I turn to this forum in the hope for some help. I have trawled the internet for a solution, but no joy.

Here is the problem:
I have a Boxer C28 boiler (it is approx. 3 years old). Hot water is working fine, but I have no/limited central heating. I say no/limited because this is an intermittent problem. This boiler is very temperamental.

When the CH is not working here is what happens:
The green LED lights on the boiler control panel, meaning there is a demand for heat. The burner ignites on the boiler, as you would expect, but then goes out several seconds after the electrodes stop sparking. Then five minutes later the same thing. This behaviour will repeat over and over. However, if I leave the boiler in this condition for long enough (anywhere from a couple of hours to days), then the boiler might eventually behave itself. i.e. The burner will stay lit until the room thermostat reaches the desired temperature.

I can assure you this problem is nothing silly. i.e. timer, thermostat setting, controller setting, etc. The user controls are set correctly.

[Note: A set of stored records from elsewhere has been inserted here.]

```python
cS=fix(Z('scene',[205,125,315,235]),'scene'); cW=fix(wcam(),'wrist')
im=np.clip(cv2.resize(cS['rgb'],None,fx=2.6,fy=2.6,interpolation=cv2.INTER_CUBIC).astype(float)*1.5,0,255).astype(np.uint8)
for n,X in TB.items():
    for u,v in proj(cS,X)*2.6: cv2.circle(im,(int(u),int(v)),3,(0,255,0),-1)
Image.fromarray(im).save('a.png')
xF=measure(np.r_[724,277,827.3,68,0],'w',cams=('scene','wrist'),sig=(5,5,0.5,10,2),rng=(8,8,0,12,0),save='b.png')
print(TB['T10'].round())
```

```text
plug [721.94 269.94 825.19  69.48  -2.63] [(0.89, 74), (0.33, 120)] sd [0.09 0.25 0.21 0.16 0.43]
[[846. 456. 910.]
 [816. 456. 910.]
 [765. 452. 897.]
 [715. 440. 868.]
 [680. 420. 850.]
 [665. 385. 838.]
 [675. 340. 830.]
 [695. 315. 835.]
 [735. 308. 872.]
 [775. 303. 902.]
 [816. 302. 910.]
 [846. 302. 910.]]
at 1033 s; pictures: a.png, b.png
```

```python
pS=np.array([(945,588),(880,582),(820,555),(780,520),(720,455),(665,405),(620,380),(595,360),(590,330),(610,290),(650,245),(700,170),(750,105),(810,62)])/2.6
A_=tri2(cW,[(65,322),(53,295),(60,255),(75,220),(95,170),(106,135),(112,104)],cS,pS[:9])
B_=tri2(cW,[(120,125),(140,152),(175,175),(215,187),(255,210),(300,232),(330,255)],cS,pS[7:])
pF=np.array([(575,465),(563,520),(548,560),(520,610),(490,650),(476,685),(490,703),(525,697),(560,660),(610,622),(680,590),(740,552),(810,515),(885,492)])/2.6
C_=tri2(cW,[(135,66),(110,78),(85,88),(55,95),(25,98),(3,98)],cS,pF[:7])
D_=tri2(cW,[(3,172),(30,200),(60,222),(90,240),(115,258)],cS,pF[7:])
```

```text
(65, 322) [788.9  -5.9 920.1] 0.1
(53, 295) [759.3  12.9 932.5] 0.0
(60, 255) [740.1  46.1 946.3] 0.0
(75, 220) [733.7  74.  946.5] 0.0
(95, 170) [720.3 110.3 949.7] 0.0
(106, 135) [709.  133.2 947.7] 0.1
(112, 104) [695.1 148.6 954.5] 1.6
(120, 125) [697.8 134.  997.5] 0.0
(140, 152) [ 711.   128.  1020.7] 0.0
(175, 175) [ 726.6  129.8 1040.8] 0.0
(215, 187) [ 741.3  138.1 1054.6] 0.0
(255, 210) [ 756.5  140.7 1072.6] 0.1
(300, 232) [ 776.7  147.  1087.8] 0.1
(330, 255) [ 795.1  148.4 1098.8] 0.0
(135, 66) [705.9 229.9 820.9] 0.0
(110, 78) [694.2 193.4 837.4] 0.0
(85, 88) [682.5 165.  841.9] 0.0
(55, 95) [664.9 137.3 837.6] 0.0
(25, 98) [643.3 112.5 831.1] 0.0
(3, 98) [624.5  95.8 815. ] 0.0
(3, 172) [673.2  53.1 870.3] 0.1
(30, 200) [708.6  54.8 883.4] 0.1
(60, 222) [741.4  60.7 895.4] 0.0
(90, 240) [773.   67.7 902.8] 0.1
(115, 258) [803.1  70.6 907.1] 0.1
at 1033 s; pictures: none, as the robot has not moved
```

So far I have done the following:
1) Checked the system for a blockage. I have drained/flushed/refilled the system (using an additive).
2) I have bled the system, and there is no air-lock.
3) I have checked the fan and pump are running. All seem fine. In the case of the pump there is 240v on the terminal, the rotor is free, and the pump is vibrating. I can hear water running through the system.
4) I have replaced the CH sensor on the pipe from the divertor valve.

One point about item 4). If I unclip the sensor from the pipe, the burner will stay on, but the outlet pipe gets very hot.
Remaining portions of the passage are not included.